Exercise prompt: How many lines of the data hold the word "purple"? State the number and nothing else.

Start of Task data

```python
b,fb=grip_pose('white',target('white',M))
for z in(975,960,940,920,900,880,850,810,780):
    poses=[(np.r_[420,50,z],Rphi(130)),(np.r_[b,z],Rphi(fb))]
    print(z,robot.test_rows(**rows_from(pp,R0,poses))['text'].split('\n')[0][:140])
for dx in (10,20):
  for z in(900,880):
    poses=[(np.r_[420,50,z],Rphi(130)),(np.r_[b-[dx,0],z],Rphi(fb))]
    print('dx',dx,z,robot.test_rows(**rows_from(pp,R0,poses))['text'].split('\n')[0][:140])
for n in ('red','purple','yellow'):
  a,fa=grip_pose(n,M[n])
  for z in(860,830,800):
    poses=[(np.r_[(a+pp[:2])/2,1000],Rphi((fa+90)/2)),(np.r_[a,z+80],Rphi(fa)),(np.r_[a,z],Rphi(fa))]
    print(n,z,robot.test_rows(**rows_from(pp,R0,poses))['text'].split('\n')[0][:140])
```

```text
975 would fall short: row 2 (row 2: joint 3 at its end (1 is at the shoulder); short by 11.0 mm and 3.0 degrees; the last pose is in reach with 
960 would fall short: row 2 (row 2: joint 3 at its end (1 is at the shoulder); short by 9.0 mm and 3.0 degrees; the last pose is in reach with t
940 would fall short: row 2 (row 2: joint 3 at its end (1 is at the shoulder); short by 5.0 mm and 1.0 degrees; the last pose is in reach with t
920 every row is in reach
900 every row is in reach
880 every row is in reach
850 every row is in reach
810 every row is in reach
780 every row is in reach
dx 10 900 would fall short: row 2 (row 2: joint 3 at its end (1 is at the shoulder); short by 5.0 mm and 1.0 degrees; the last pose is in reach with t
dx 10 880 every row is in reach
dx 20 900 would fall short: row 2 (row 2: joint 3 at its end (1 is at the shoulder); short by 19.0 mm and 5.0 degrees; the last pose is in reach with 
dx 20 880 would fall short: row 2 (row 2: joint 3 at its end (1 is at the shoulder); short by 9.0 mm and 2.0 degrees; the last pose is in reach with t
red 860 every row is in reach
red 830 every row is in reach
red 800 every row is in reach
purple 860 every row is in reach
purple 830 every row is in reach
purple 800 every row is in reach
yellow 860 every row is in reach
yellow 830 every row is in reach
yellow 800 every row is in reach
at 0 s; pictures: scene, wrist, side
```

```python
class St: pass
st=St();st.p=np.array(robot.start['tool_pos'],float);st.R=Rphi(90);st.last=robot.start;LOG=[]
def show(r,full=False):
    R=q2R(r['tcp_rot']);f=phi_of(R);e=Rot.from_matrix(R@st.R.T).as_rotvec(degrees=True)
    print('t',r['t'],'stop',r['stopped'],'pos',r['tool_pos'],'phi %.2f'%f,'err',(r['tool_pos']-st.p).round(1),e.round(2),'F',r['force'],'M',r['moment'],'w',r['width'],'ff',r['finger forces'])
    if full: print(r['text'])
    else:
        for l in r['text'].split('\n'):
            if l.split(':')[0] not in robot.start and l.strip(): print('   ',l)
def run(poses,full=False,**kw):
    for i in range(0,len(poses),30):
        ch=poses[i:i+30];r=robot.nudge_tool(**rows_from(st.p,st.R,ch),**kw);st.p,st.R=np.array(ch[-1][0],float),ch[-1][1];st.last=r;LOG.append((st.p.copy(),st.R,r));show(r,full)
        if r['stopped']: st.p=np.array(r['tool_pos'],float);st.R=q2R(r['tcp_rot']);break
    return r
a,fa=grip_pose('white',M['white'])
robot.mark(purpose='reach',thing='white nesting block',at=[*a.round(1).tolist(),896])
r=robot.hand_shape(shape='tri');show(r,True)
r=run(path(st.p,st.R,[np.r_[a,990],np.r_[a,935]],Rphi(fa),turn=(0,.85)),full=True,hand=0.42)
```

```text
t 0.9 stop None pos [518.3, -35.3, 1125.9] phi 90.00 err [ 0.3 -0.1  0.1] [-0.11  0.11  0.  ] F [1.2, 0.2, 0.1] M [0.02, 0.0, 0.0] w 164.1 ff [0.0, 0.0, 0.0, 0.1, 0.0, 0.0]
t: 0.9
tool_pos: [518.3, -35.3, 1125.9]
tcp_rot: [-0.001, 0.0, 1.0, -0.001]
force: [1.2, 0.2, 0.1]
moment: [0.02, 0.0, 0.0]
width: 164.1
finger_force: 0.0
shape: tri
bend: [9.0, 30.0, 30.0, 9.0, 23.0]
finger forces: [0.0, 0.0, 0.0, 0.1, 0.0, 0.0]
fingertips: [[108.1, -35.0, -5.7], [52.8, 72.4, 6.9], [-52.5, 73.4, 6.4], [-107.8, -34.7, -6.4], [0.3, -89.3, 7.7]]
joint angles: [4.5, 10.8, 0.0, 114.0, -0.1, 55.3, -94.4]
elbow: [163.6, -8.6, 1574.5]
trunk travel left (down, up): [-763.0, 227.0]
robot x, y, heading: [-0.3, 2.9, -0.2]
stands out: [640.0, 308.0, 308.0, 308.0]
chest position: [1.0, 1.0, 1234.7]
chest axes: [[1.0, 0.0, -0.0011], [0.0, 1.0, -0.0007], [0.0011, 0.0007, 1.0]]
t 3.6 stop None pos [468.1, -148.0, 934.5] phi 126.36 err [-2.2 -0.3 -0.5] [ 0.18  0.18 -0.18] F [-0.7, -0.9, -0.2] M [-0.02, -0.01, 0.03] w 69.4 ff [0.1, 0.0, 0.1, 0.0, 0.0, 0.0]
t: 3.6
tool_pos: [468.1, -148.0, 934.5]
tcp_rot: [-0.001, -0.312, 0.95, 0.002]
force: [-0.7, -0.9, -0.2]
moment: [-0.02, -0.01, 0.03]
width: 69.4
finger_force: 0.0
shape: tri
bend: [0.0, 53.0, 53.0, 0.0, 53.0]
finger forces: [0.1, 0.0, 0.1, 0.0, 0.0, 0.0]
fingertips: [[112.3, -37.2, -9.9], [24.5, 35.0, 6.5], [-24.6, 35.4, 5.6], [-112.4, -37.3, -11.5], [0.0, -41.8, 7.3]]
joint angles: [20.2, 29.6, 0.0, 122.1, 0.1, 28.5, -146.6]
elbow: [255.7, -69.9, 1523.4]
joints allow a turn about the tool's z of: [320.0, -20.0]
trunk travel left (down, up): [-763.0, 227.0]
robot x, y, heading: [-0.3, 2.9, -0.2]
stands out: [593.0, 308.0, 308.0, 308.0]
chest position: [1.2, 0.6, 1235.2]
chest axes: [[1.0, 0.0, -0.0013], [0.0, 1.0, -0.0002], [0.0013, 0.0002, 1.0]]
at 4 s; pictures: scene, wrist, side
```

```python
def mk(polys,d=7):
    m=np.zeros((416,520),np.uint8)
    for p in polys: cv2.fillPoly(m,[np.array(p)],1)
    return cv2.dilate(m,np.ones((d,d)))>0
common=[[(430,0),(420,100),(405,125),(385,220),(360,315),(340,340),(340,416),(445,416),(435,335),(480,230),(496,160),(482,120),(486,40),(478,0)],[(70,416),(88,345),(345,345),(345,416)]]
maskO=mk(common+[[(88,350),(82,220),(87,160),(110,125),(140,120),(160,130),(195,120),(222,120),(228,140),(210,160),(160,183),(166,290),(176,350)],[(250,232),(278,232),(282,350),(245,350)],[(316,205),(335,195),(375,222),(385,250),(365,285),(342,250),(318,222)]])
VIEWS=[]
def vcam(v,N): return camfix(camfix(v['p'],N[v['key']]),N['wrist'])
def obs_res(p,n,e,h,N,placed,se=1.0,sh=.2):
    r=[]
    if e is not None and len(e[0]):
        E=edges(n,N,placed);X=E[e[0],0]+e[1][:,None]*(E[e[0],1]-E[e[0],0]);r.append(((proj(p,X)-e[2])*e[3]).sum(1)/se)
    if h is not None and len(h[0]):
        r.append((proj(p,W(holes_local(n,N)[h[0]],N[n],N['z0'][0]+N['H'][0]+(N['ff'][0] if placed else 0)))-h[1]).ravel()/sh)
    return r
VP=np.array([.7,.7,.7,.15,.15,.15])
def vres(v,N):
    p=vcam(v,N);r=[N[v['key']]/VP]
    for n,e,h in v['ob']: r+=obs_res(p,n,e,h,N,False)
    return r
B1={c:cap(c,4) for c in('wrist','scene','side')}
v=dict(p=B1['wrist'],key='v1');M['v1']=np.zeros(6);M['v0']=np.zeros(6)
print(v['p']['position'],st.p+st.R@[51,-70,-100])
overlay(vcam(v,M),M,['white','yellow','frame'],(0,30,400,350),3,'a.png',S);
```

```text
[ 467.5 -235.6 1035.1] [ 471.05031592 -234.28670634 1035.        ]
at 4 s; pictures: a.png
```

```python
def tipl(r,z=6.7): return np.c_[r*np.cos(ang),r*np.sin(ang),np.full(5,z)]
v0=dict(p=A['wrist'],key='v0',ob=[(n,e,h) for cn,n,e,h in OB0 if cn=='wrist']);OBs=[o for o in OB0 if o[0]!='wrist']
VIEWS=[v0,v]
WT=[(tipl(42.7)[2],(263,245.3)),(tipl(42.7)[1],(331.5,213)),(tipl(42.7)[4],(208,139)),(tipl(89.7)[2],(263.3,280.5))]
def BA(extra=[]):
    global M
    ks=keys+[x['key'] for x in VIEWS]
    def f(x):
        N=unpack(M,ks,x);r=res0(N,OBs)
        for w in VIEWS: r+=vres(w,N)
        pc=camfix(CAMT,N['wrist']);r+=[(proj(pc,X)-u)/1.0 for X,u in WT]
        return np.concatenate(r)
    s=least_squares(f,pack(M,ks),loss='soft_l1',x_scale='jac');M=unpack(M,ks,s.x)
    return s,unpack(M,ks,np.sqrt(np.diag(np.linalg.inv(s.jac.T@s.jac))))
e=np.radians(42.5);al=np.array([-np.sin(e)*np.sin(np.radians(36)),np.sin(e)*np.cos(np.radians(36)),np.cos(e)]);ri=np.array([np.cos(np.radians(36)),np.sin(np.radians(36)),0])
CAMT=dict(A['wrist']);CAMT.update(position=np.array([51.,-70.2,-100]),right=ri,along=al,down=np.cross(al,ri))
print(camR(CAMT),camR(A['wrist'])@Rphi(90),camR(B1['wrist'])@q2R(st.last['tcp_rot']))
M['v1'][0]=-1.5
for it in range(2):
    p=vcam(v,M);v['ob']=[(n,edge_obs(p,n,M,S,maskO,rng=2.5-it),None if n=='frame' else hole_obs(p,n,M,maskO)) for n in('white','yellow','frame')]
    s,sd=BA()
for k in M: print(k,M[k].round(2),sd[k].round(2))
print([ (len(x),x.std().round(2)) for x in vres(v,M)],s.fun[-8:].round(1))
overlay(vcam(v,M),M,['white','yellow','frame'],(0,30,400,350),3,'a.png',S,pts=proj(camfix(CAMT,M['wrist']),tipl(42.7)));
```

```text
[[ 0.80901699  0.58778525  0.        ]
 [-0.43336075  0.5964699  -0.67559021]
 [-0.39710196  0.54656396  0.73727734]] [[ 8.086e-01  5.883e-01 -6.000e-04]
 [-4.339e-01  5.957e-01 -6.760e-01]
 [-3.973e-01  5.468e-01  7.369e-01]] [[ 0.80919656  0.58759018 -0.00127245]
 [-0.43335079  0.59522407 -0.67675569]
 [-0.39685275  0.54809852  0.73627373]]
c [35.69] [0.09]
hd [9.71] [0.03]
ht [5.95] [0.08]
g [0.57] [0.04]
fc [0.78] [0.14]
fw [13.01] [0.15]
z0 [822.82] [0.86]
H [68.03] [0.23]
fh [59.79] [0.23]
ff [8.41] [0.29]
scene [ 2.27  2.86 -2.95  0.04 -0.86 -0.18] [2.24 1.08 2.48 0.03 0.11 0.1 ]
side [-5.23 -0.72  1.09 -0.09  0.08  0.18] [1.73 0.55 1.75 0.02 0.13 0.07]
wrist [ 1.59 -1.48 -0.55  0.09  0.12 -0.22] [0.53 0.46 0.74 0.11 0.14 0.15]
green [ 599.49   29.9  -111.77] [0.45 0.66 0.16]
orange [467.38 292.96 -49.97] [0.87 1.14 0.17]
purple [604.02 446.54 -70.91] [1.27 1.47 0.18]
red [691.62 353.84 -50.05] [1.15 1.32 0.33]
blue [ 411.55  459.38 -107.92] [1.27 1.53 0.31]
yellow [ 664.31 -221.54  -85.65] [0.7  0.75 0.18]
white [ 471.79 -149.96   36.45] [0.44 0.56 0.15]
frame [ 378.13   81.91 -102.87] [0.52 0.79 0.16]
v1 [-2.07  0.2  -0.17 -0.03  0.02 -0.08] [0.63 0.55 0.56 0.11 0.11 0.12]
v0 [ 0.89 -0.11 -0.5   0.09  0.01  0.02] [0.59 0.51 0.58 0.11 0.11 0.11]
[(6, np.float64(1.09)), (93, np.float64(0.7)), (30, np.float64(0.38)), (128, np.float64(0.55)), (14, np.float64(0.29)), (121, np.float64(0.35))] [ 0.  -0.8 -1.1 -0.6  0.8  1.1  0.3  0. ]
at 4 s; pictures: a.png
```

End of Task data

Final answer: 5